Systems Biology & EngineeringApril 2008 : 20-21
SPEAKER ABSTRACT

MARK ELLISMAN, Ph.D.

University of California, San Diego

Dr. Mark H. Ellisman established NCMIR in 1988 to achieve greater understanding of the structure and function of the nervous system by developing 3D light and electron microscopy methods. Dr. Ellisman, also a founding fellow of the American Institute of Medical and Biological Engineering, has received numerous awards including the Jacob Javits Neuroscience Investigatory Award from the National Institutes of Health (NIH) and the Creativity Award from the National Science Foundation (NSF). Since 1996, he has been serving as the founding director of the UCSD Center for Research in Biological Systems (CRBS).

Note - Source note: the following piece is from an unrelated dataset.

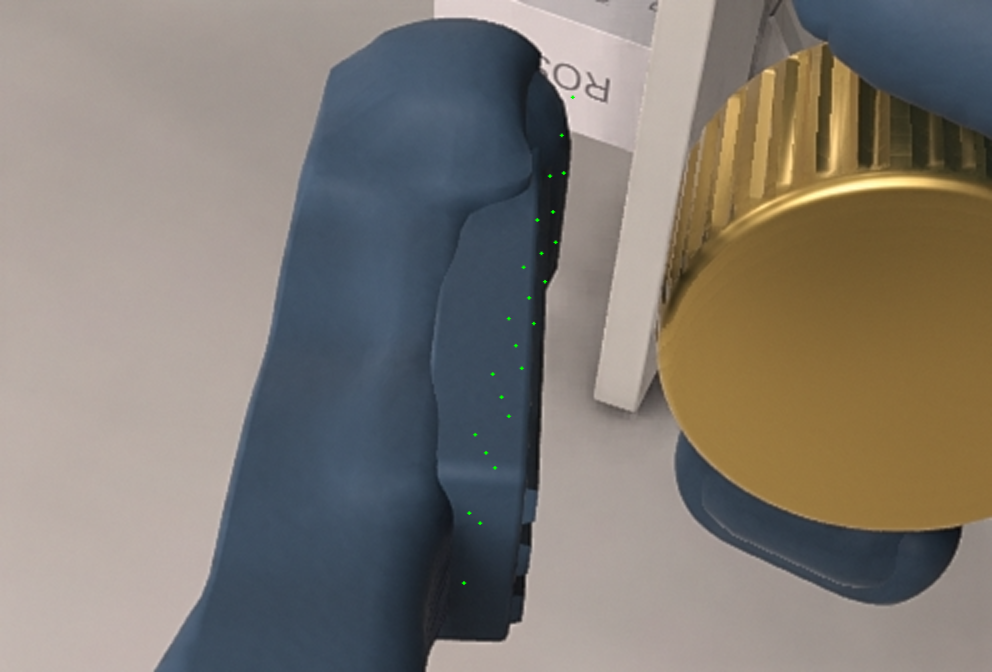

After earning a Ph.D. in molecular, cellular, and developmental biology from the University of Colorado, Boulder, Dr. Ellisman began his tenure as a professor of neurosciences and bioengineering at UCSD in 1977. Since then, he has received several teaching awards, including the Department of Neurosciences Award for Outstanding Teaching in 1987 and 1992, and was named the University Lecturer in Biomedicine in 2001. He is also the interdisciplinary coordinator for the National Partnership for Advanced Computing Infrastructure (NPACI) and leads NPACI´s Neuroscience thrust, which involves integration of brain research and advanced computing and communications technologies. In 2001, he founded the Biomedical Informatics Research Network (BIRN), an NIH program that provides a multiscale imaging infrastructure linking major neuroimaging centers around the country. The following year, Dr. Ellisman was appointed to the National Advisory Council of the NIH National Center for Research Resources (NCRR) and to the Physics Division Review Committee of the Department of Energy, Los Alamos National Laboratory.

 

 

 

 

 

 

Dr. Ellisman´s research promotes the development and application of advanced imaging technologies to obtain new information about cell structure and function, structural correlates of nerve impulse conduction and axonal transport, cellular interactions during nervous system regeneration, cellular mechanisms regulating transient changes in cytoplasmic calcium, and aging in the central nervous system.